Судья дал ответчикам шесть месяцев на подготовку экспертного заключения и назначил следующее заседание суда на 29 апреля 1935 года.

Георг Бруншвиг рассчитывал, покончив с процессом, вернуться к нормальной жизни. Он чувствовал себя виноватым перед Эмилем Раасом, старавшимся поддерживать жизнь, еще теплившуюся в их скромной частной практике. Теперь, имея в запасе полгода, он мог вернуться к работе. Он мог, наконец, жениться на Одетте, с таким терпением этого ждавшей. Пора им создать свой дом.

Однако у ответчиков имелись свои планы. Долгий перерыв в слушании дела необходимо использовать с толком, внушал им Флейшгауэр.

Первым делом они развернули в прессе беспрецедентную кампанию против назначенных судом экспертов, в особенности против Лоосли. Они намеревались загодя дискредитировать его в глазах публики, а заодно и запугать. Их издаваемые в разных странах газеты называли его не иначе как "еврейским свидетелем".

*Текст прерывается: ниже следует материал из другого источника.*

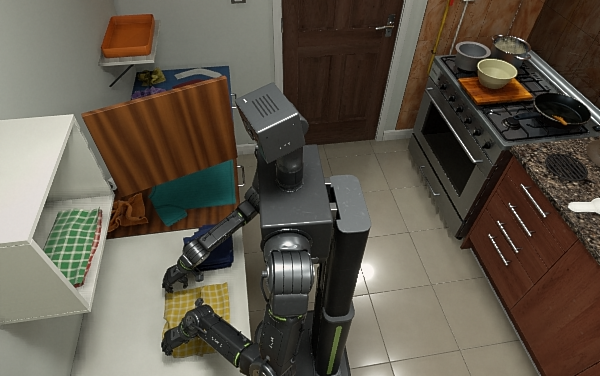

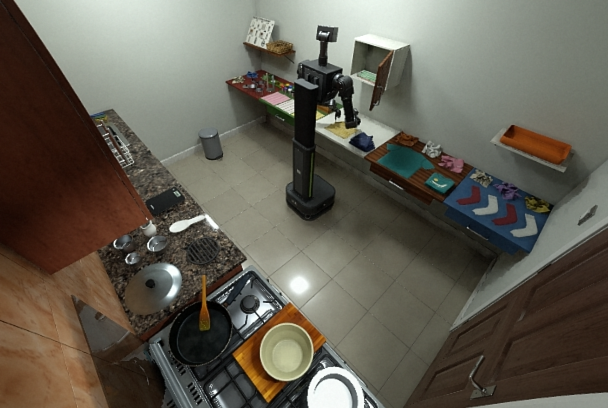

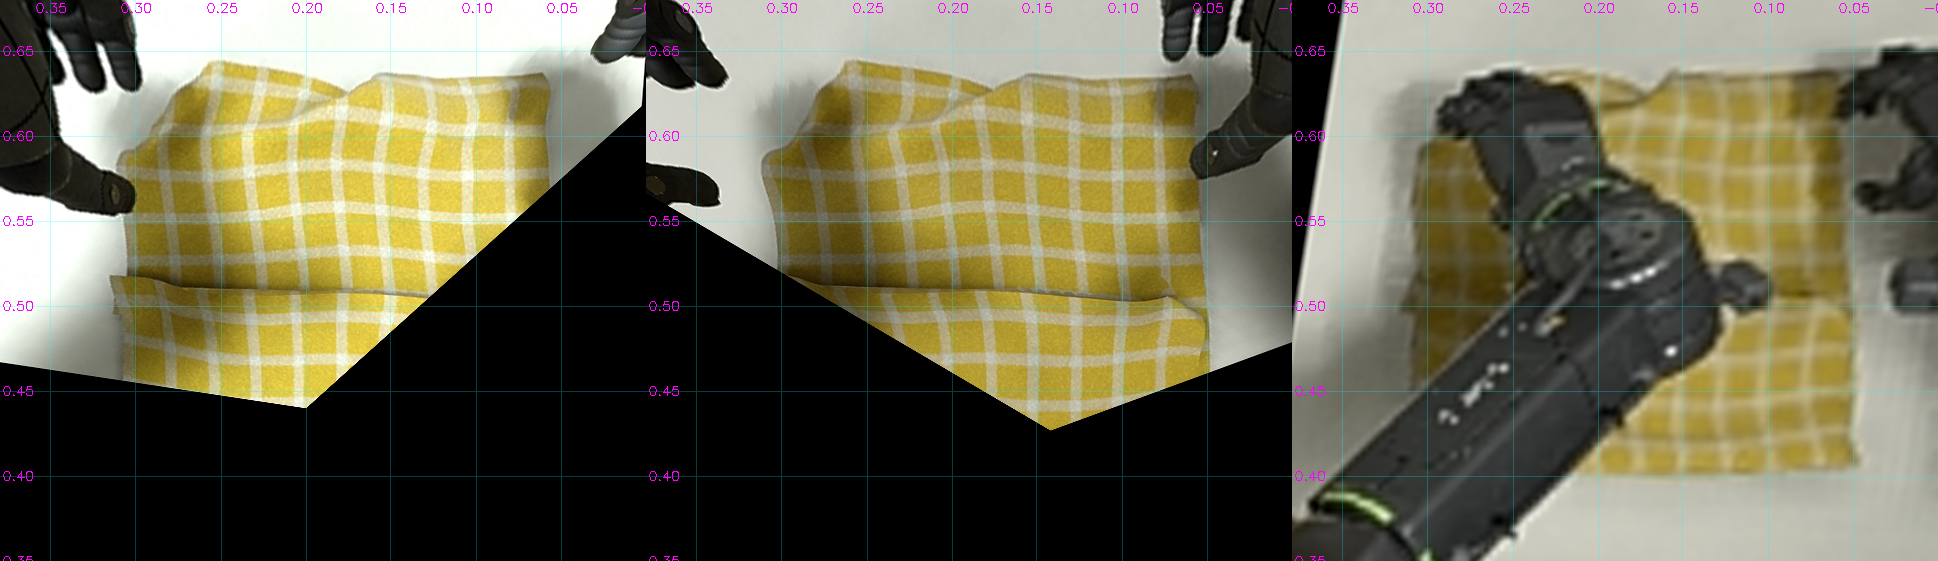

Еще один тактический ход состоял в подаче иска против свидетелей - Вейцмана, Слиозберга, Эренпрейса, Мейера-Эбнера, Боденгеймера, Фарбштейна, Милюкова, Сватикова и Николаевского. Истцом выступил национал-социалист, ортсгруппен-фюрер Вюрглер из Цюриха, человек, ранее уже осужденный за мошенничество. Он также издал когда-то посвященную "Протоколам" брошюру, украшенную кровавыми картинками. Его ничем не обоснованный иск сопровождался требованием немедленного ареста свидетелей.

2 января 1935 года, за два дня до того, как суд отверг иск против свидетелей, издаваемая в Берлине немецкая газета жирным шрифтом напечатала сообщение о нем, назвав этот иск "сенсацией" Бернского процесса.

Но и это было не все. 17 марта 1935 года Рюф подал на свидетелей еще одну жалобу. Эрфуртский Вельтдинст тут же объявил и ее новой сенсацией Бернского процесса.